Saturday, May 18, 2013

The needs of rural people
By Editor
Tue 14 May 2013, 14:00 CAT

Professor Nkandu Luo, the Minister of Chiefs and Traditional Affairs, says there is need for civil servants to understand the needs of rural people.

We are certain that this is a matter that should concern all our leaders, all our public officers and all our people. It is a fact that our rural people have been left far behind. Forty-nine years after independence, most of our rural people have not seen electricity, have not seen a tarred road. They have no access to the services required in an organised society.

We also know that those who are deprived will inevitably act to demand a better life. The gnawing pain of persistent poverty and deprivation will, in the end, result in instability.

The simple point we are trying to make is that the dire poverty of our rural citizens is not an affliction which impacts only on those who are deprived, who are neglected simply because they live in the rural areas. It reverberates across our whole country and inevitably impacts negatively on the whole nation, including on those who live in conditions of comfort and plenty in the urban areas.
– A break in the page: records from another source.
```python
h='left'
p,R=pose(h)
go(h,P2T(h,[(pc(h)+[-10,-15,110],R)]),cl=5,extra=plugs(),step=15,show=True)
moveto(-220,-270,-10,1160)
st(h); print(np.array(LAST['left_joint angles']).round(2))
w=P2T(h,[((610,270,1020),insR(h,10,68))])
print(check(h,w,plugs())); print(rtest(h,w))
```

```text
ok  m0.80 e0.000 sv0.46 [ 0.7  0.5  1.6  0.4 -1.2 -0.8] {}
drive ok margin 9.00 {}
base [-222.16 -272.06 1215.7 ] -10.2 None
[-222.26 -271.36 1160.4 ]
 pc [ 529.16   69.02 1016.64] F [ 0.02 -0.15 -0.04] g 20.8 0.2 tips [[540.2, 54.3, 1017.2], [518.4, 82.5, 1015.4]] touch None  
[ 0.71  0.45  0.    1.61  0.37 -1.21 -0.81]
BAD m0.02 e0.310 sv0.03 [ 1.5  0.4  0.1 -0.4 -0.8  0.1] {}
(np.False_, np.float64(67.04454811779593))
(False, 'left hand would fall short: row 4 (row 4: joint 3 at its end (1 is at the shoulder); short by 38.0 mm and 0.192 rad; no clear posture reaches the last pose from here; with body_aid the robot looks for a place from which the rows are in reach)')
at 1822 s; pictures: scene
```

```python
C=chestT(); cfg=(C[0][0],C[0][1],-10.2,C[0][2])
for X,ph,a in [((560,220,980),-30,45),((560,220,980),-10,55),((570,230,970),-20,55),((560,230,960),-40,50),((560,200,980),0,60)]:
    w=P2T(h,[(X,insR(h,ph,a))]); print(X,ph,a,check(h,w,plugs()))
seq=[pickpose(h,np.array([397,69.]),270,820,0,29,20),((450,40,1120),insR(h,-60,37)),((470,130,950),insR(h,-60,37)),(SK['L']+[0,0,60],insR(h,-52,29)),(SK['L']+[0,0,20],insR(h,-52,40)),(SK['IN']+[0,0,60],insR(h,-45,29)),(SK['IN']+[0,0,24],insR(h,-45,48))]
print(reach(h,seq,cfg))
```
The inescapable conclusion from all this must surely be that our interdependence demands that we all combine to launch a national offensive for the development of our rural areas.

We are aware of, and respect the initiatives that have been undertaken in the past to address the problem of rural poverty in our country. But we are certain that none of us can assert that there does indeed exist a real and meaningful national offensive for rural development in our country, drawing into one concerted effort government, the private sector, non-governmental organisations and our people themselves.
We should always bear in mind that this country will not be a good place for any of us to live unless it's a good place for all of us to live in.

There is a disproportionate allocation of resources in favour of the urban areas. There is more access to clean water, electricity, health and education services in the urban areas than we have in the rural areas.
More money is being spent on maintaining roads in our rich suburbs while the rural areas are being ignored.

We understand that this is where the leaders, the donors and the investors live. And we are not in any way suggesting that the rural areas should have the same type of roads and other services as our urban areas. What we are trying to say is that as far as possible, let's narrow the gap, especially in education, health and other key sectors so that the rural people can also feel human and citizens of this country.

It shouldn't be a punishment to live in a rural area. A rural child should have a good opportunity of qualifying to our country's top universities. Actually, this was the way it was in the 1960s, 1970s and 1980s. In those days, it didn't matter whether you went to Kalabo or Luwingu secondary school - you had an opportunity to make it to the University of Zambia.

Today, very few rural children are making it to our universities and higher colleges simply because the standards of their schools have really gone down. And in some cases, the schools that are being built for them are schools in name only.

They are not schools to take them anywhere. They are receiving second-class education. It's not unusual to hear of a rural school that goes up to grade nine having only four teachers teaching over 800 pupils. How possible is this? What type of education will a child get from such a school?

It is the same when it comes to health services. The rural hospitals or clinics are being manned by unqualified or semi-qualified personnel.
One can actually say they are second-class citizens of this country. We have rural clinics that are attended by more than two thousand patients in a month being serviced by only one clinical officer assisted by two unqualified personnel. And such clinics sometimes also have to attend to at least 25 deliveries per month. How is this possible for one clinical officer? These are facts and not mere fabrications. We have witnessed the situations we are talking about. They exist in our country.

There is need to attend to the needs of our rural people. Not everyone can flee to the city. The services we have in our urban areas should be equitably shared with our rural areas. And rural service should become an important part of the work of all our civil servants and other public workers.

The best of our teachers, the best of our medical personnel should be made to work for some time in our rural areas. This is the only way we can build a nation with pride in itself; a thriving community, rich in economic prosperity and secure in social justice.

We have to find ways of taking away the despair of our rural populations and of giving them hope. We shouldn't make the economic progress that is today taking place in our country benefit just a few. We must work unceasingly to lift our rural areas to a higher destiny. Everyone has to make a contribution and everyone can benefit. We have to do it together.

For our public service workers, service to Zambia means service of the millions who suffer poverty in our rural areas. It means the ending of poverty and ignorance, and disease and inequality of opportunity. And so they have to work hard to give reality to the dreams of our rural people. They have a lot of hard work ahead. There should be no resting for any of them until we make all our rural people what destiny intended them to be.